Fresno State studies metabolites to target cancer
November 9, 2017
• It’s cutting-edge cancer research in a humble setting
• “Personalized medicine is the way of the future”
Jason Bush at work in his lab
(Fresno State photo)
In an unpretentious lab on the Fresno State campus where an old stenciled sign on the door indicates it had been not much more than closet, Jason Bush, professor of biology, is looking for ways to target biological mechanisms that fuel cancer.
Clues to cutting-edge cancer research may be found in metabolites, small molecules that could hold the secret to better quality of life for patients diagnosed with brain or breast cancer.
"Personalized medicine is the way of the future," Mr. Bush says. "It's about really understanding you, your own genetics and the genetics of the cancer to help refine the treatment."
Mr.
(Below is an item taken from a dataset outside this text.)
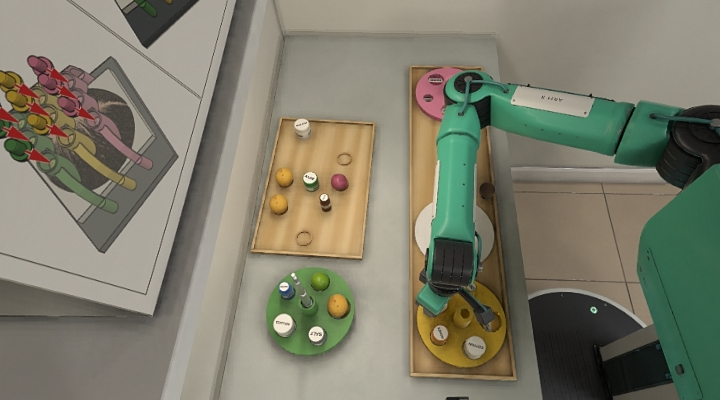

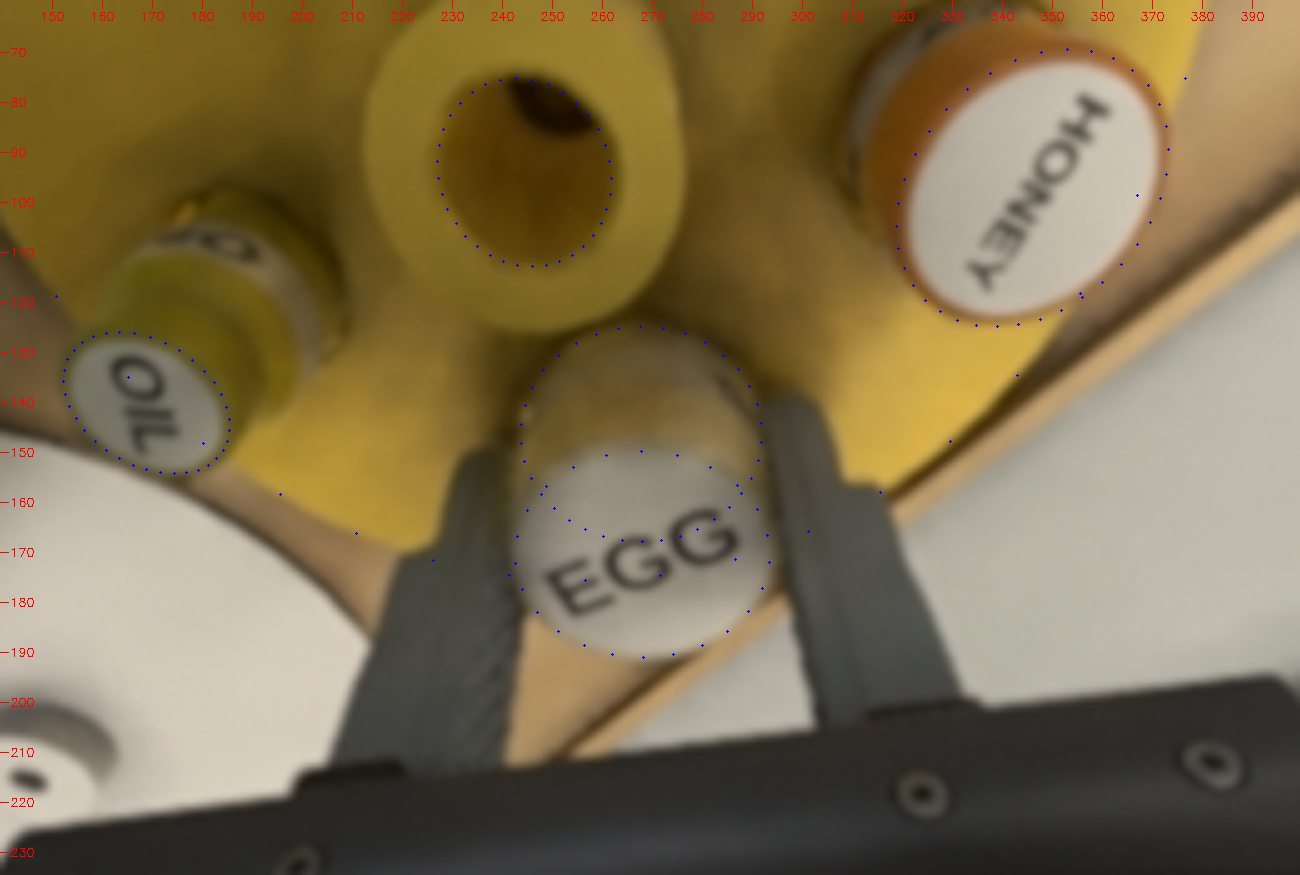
Bush’s work with biology students is just one of the latest research projects underway in the College of Science and Mathematics at Fresno State, which recently received two major gifts to further its mission “to graduate the next generation of scientists and mathematicians, teachers, technicians, health professionals and field researchers."
A $1 million gift from a donor who wishes to remain anonymous was announced last month, with half allocated to student research in genetics and molecular biology and the other half for the President's Circle for Excellence.
And Chevron has announced a $450,000 donation to Fresno State in support of science, technology, engineering and math (STEM) programs in Fresno State’s Lyles College of Engineering and College of Science and Mathematics.
Mr. Bush’s current work involves refining cancer treatments by studying stem cells.
“Humans are merely extrapolations of all their trillions of cells, but stem cells are special,” he says. “They have the potential to develop into different cell types throughout the body, thus acting as an internal repair system that is crucial to a healthy life.”
Maria Mendoza, a Fresno State biology graduate student, works with human stem cells, trying to find better ways to treat brain cancer.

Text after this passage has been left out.